VPN and 802.1x
Port-based user authentication is very useful in a remote-access or teleworker environment. The ability for people to work at home after hours or on weekends can provide a major boost in productivity. However, the ability for people to work from home also has risks because the home network is typically not controlled by the IT staff of the employer. Due to security risks, the IT staff of the employer would like only the employee to access the corporate network, and not the PCs or PDA of that employee’s spouse or kids. For example, the employee’s daughter takes her laptop to college and downloads MP3s. Unfortunately, in this process she also downloads the latest virus in addition to the latest tune from her favorite band. She goes home for the weekend to get her laundry done and uses the wireless network at home to IM with her college friends. In this process, she inadvertently places the virus on the employer’s network through the tunneled connection from the employee’s house that first goes through the employer’s corporate network prior to the Internet.

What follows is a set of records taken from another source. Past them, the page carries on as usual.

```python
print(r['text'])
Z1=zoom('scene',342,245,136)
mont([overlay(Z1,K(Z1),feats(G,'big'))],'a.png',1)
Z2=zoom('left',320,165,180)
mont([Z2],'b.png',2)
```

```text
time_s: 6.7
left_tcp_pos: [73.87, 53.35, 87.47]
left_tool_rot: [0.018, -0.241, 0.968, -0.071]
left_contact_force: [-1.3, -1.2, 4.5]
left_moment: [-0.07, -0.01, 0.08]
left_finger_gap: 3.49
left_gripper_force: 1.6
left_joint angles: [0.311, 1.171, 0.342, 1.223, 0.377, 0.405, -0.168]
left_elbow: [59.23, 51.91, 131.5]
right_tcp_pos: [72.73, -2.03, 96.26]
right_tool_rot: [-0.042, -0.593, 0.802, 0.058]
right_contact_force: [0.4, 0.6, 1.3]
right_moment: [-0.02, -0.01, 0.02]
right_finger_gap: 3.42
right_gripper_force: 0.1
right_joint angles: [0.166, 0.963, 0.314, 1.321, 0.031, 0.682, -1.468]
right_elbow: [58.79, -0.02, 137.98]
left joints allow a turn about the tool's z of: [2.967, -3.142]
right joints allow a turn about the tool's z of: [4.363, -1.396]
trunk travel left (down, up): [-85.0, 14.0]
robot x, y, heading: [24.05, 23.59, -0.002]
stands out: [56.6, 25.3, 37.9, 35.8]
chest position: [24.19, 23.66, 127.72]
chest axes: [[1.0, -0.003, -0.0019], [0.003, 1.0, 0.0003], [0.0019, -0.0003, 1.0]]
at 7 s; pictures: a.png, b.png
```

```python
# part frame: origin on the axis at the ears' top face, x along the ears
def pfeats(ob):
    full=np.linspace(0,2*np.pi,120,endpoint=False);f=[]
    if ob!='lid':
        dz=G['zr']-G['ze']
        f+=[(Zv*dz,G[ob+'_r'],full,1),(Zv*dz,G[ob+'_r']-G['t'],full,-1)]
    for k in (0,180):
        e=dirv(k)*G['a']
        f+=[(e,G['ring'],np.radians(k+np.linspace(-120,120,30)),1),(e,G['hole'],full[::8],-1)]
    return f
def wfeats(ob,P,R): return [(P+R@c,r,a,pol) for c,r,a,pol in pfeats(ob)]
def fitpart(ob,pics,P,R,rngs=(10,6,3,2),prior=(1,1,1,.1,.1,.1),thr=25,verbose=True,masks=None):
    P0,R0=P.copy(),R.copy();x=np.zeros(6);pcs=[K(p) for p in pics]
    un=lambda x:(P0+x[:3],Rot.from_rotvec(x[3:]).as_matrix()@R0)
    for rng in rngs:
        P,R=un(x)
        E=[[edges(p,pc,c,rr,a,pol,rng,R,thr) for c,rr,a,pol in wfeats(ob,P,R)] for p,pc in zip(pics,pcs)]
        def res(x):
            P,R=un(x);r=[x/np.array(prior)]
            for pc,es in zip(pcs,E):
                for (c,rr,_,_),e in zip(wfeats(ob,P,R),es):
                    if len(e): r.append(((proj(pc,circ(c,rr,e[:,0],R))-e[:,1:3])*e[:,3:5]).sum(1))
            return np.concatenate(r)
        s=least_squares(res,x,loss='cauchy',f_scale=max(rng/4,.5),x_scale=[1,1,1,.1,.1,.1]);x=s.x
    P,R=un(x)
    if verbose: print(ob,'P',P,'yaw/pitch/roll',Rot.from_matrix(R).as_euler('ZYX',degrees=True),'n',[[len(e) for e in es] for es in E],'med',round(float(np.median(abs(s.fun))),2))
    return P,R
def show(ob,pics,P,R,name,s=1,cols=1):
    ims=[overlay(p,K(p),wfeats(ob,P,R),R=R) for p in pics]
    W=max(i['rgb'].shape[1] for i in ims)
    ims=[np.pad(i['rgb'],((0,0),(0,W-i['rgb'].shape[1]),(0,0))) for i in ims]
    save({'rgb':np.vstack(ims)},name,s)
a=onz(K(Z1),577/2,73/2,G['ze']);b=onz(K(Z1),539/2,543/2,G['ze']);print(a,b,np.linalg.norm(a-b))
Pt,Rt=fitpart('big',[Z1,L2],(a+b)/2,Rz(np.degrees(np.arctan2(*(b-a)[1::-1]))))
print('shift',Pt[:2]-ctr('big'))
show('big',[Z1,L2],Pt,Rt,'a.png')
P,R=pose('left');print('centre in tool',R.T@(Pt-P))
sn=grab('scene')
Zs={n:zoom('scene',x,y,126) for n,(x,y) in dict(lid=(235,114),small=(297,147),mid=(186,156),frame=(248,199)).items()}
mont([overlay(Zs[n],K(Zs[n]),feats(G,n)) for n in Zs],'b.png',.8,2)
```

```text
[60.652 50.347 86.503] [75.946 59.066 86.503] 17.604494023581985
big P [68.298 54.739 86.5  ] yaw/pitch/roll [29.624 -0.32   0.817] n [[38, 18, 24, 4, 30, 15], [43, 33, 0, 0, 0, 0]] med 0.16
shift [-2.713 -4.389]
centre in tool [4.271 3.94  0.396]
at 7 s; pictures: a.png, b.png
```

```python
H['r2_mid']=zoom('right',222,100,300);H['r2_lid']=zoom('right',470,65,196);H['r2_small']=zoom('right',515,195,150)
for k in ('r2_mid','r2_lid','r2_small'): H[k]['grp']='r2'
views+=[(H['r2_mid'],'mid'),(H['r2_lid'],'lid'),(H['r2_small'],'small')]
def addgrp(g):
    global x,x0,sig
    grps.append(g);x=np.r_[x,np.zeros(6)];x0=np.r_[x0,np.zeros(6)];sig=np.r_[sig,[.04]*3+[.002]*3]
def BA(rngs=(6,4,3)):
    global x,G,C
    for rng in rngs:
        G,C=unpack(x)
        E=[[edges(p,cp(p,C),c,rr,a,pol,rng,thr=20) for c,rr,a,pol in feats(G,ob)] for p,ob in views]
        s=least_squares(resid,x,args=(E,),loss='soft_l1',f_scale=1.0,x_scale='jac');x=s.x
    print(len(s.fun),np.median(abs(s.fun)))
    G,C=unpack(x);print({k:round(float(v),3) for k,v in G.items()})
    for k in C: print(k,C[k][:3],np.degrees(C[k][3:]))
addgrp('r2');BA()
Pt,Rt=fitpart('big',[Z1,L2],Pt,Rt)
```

802.1x authentication can be used to allow only the employee’s laptop to join the VPN connection to the corporate network, while allowing the college student at home to use the Internet through the home network. An 802.1x authenticator is embedded or included in the home router as an IOS feature. In this example, the home router receives information from the 802.1x supplicant on the laptop. The home router, or 802.1x authenticator, sends the authentication request to the authentication server at the corporate network. The authentication server in many Cisco self-defending networks is the Cisco Secure ACS.
Figure 5-2 shows an example of a teleworker network with a VPN to the corporate network using 802.1x authentication. In Figure 5-2, the at-home college student can access the Internet through the same home network router that the employee uses to access the corporate network. She does not risk infection to the corporate network because her network traffic goes directly to the Internet rather than going first to the corporate network and then to the Internet.
Figure 5-2 Teleworker VPN with 802.1x
This teleworker network supports the ability for the VPN tunnel to remain active between the home network router and the access router at the corporate network. The IT staff at the employer’s network can define an IP pool for valid employee devices that need to connect to the corporate network and a separate IP pool for nonemployee machines. The dual IP pool solution has the advantage that the employee machines can use the corporate DNS server and the nonemployee machines can use the ISP DNS server.